I mean, it sucks not to be able to control your body right all of a sudden. And you know how I like to be in control of my world. So being too weak to even stand up messed with my head big time. I hated myself. I really did.

But Glenna, my incredibly patient physical therapist, didn't bat an eye.

She actually smiled. And said, "Well, that's a good sign. Takes some muscle to kick like that."

And of course, I felt like a dick immediately. She was so nice to me. I guess they're taught to be but I think she was just a really sweet person. And she's nice looking, too. Which normally would've made me behave.

But I didn't take her seriously at first. I'm not proud of it, but I remember thinking, when I first saw her, that she was too young and too "college girl" pretty to handle the job. She belonged on the cover of Seventeen or something. And I didn't want a cover girl grinning at me all the time. I wanted someone who could get me back on my feet, fast.

But she had wicked skills. The smile was just the sugar coating that tricked you into doing what she knew you needed to do. Because she understood what I was dealing with. See, her brother was paralyzed from the waist down. Took a bad hit playing football.

She vowed to become a therapist after watching him struggle for years to just stand up again on his own out of sheer stubbornness, she said. Especially after he finally killed himself with a whole bottle of pills.

So my little tantrums were no biggie to her. But I was ashamed of myself. It wasn't her problem, it was my problem. Or maybe it wasn't anyone's problem. It just was what it was. Or maybe, like Aisha'd said, I needed to be humbled.

We never discussed that idea, after that time she first said it. But I was starting to prepare myself for the possibility that I might never make it all the way back.

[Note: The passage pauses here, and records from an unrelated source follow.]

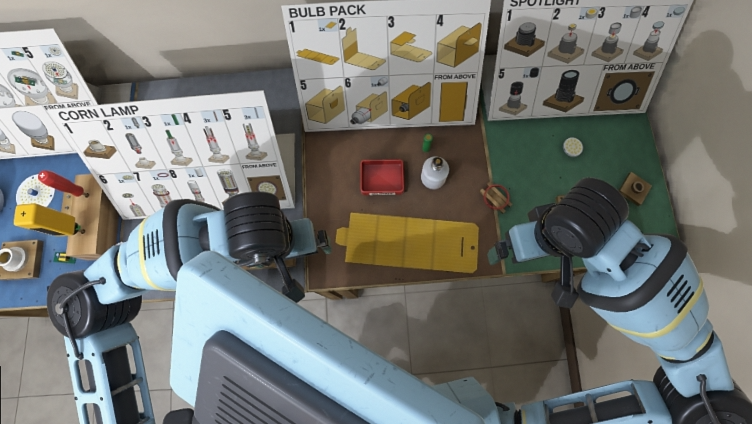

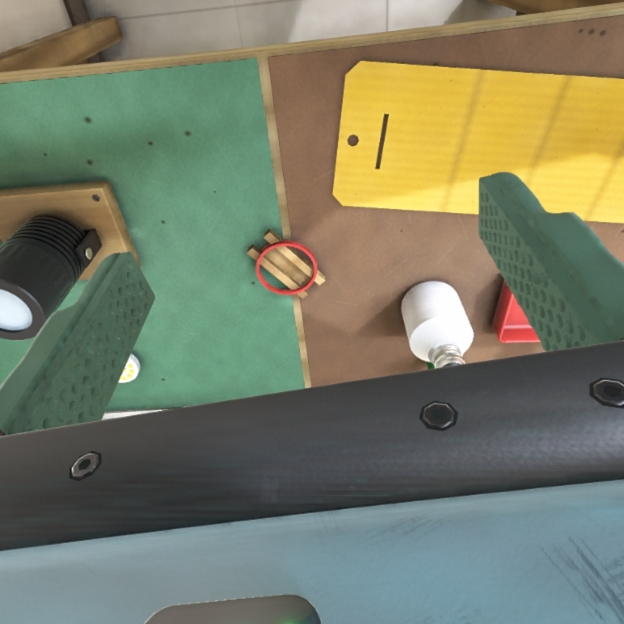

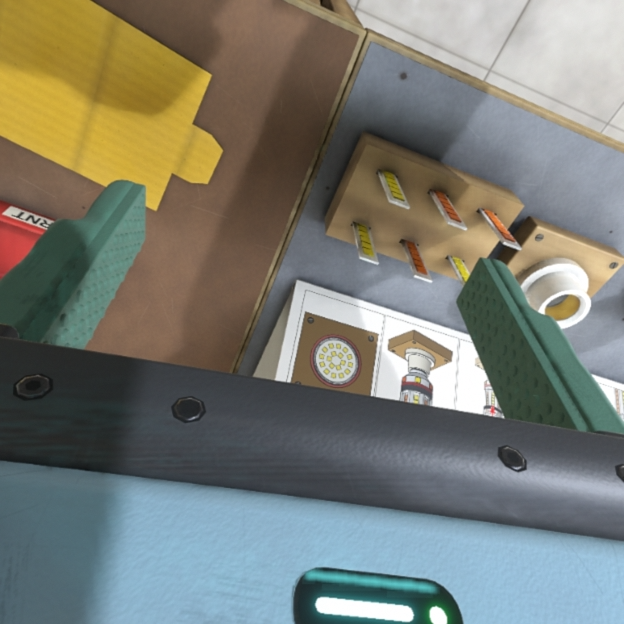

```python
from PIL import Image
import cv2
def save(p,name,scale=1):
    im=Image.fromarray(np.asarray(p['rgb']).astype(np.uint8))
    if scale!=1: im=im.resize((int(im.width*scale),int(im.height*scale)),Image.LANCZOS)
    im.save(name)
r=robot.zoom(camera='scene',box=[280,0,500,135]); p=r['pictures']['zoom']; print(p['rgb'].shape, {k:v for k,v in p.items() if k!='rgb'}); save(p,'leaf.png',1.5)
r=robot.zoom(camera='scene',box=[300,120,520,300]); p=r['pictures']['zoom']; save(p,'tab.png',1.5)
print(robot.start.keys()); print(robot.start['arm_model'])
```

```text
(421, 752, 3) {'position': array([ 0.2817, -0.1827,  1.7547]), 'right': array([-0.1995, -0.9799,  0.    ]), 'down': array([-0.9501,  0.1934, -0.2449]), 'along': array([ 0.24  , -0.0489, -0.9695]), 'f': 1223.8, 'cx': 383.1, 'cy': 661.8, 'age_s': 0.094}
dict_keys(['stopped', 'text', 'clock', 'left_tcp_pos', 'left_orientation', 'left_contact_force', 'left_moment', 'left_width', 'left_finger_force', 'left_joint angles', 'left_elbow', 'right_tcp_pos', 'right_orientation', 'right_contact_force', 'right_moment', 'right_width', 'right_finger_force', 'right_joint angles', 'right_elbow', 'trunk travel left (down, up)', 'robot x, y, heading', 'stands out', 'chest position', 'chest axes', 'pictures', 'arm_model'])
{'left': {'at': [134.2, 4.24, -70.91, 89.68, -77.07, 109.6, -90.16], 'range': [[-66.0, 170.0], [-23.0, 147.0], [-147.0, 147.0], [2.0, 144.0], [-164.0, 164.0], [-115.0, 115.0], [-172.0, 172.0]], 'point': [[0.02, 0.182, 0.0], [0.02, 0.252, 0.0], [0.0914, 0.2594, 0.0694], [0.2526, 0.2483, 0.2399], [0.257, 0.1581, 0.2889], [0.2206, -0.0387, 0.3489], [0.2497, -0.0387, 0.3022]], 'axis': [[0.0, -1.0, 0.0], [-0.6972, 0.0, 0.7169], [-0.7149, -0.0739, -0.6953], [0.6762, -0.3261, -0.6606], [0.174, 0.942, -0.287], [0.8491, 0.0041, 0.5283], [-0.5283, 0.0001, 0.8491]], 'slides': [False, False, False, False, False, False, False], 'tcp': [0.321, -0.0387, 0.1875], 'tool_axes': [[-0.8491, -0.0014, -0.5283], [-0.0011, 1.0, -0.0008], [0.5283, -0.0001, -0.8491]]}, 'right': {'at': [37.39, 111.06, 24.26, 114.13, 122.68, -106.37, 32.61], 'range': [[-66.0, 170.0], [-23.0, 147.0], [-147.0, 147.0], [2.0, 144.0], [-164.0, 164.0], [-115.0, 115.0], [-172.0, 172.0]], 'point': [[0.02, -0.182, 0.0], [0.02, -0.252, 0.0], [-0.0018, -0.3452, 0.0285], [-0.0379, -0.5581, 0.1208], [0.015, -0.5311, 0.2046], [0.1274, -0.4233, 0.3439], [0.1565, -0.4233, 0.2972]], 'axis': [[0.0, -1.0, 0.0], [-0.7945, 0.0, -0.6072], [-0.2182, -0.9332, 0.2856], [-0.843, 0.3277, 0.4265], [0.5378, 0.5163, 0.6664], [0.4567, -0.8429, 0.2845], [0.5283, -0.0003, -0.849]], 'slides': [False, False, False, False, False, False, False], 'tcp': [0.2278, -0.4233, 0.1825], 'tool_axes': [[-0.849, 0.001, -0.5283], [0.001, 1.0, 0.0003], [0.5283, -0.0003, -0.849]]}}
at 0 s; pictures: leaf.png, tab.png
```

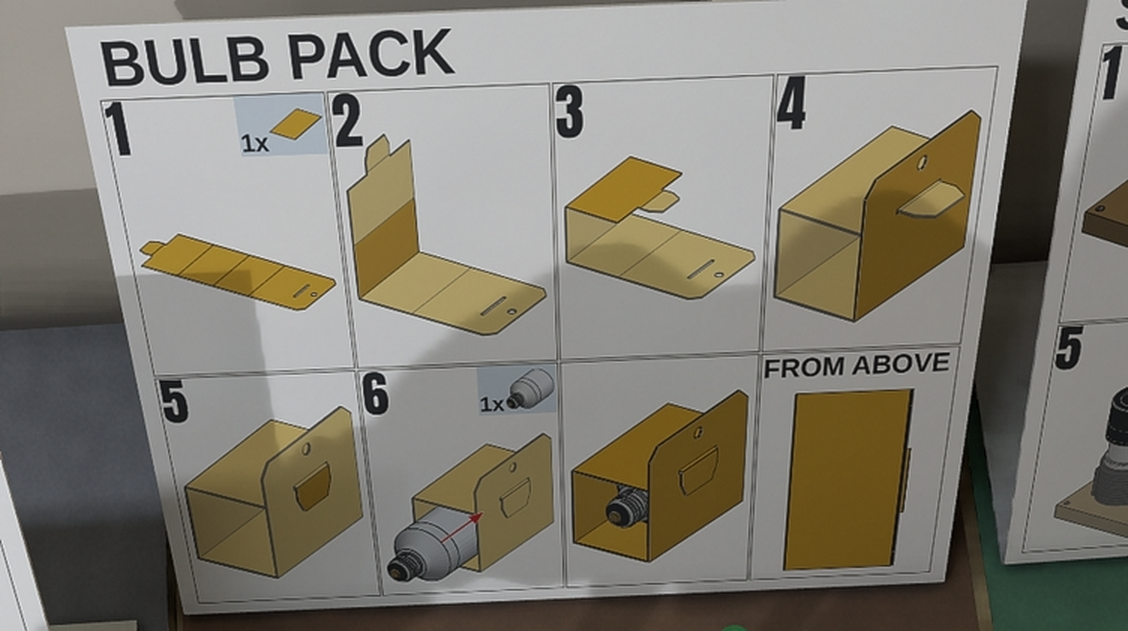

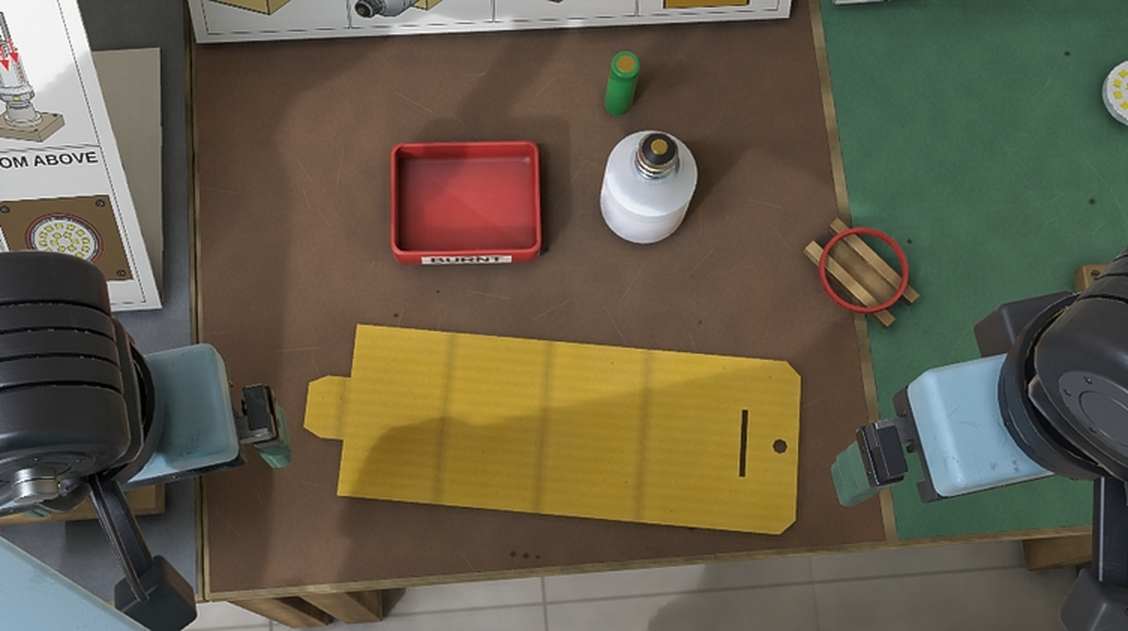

I hadn't told anyone because I knew they'd argue. But a part of me felt like maybe the jig was up like the say in the old movies. Maybe this way payback for getting away that night when everybody else burned up. Maybe I'd gotten too full of myself, you know? With the modeling and designing and whatnot. That's how I felt.

See, I watched all these little bitty kids everyday who were never going to get to be anything but sick, ever, in the little bit of a life they would have. And that didn't just make me feel like a jerk for being so into my own body and all, when I was well. It also made me mad at God. Or the big Whoever that did this stuff.

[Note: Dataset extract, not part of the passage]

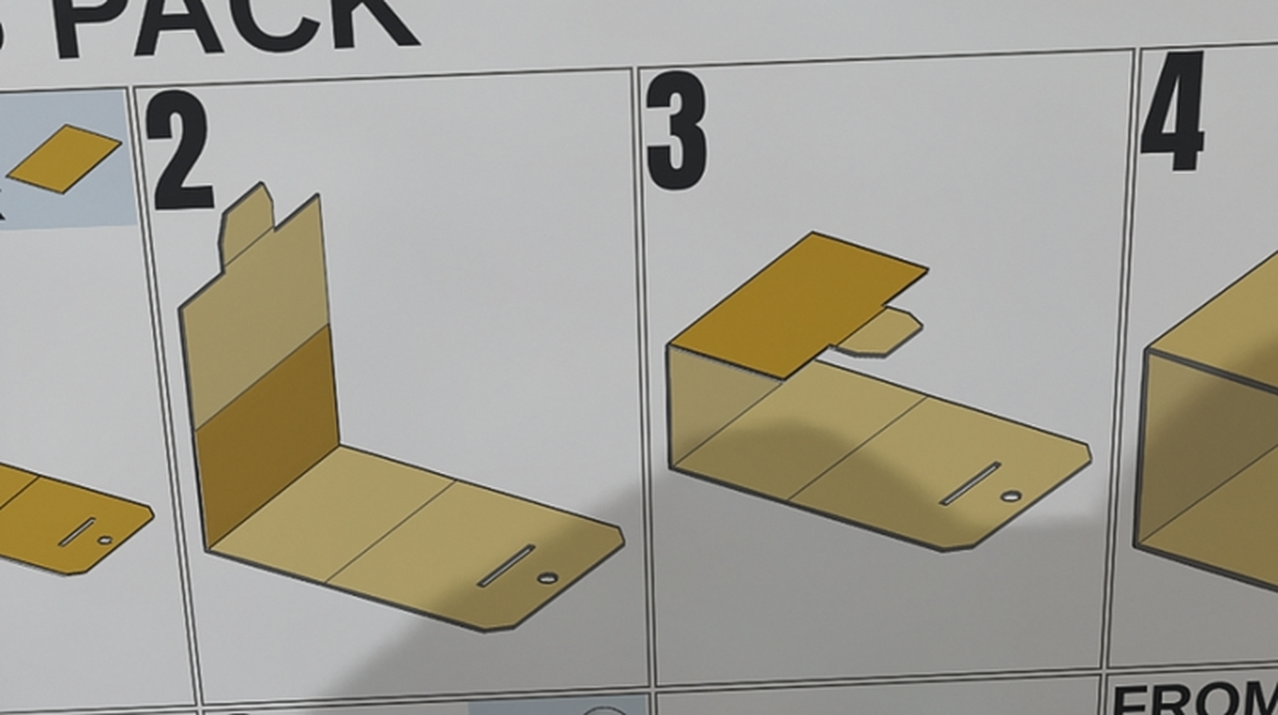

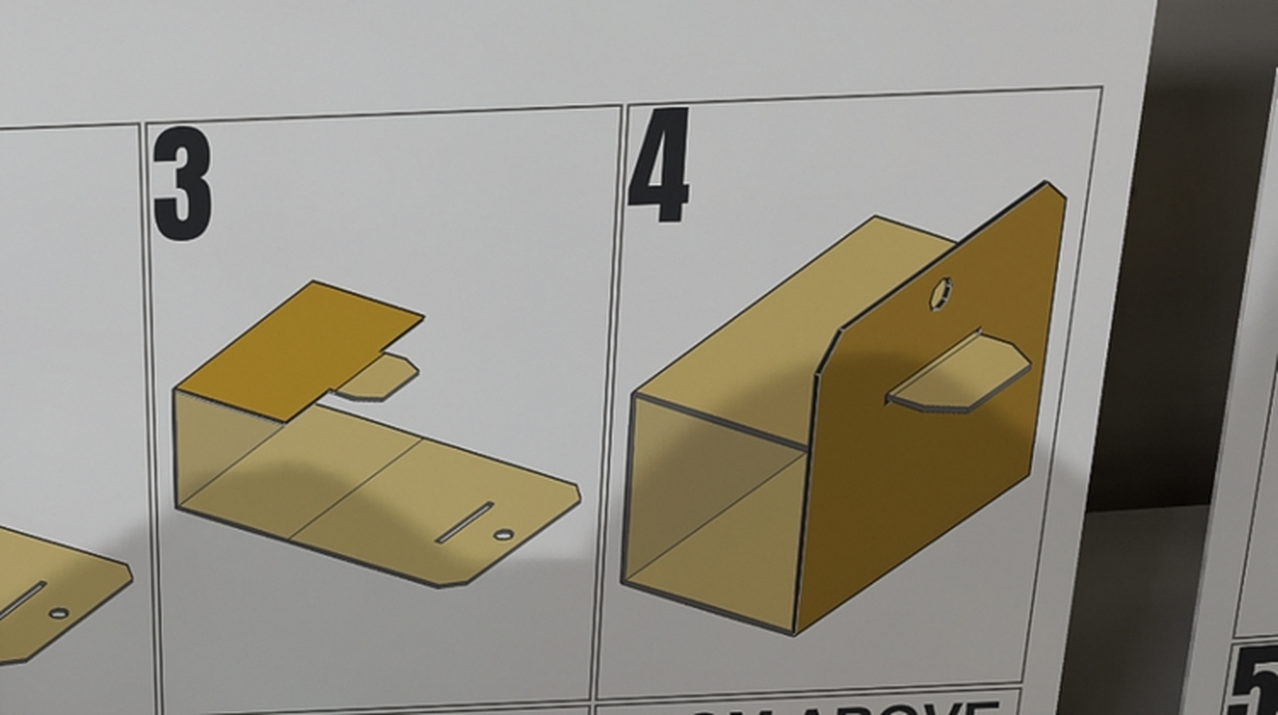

I mean, why do you bring a baby here and then give it cancer before it even walks or talks or anything? And make it have to have a hundred surgeries and lose an eye or something, on top of everything else?

One little bitty one got some kind of allergy from the meds they gave her, and the allergy made her look like she'd been burnt in a fire or something. I saw her parents when they were trying to explain why she'd coded all of a sudden. They were losing their minds, because her skin looked like she'd been dipped in boiling water or something.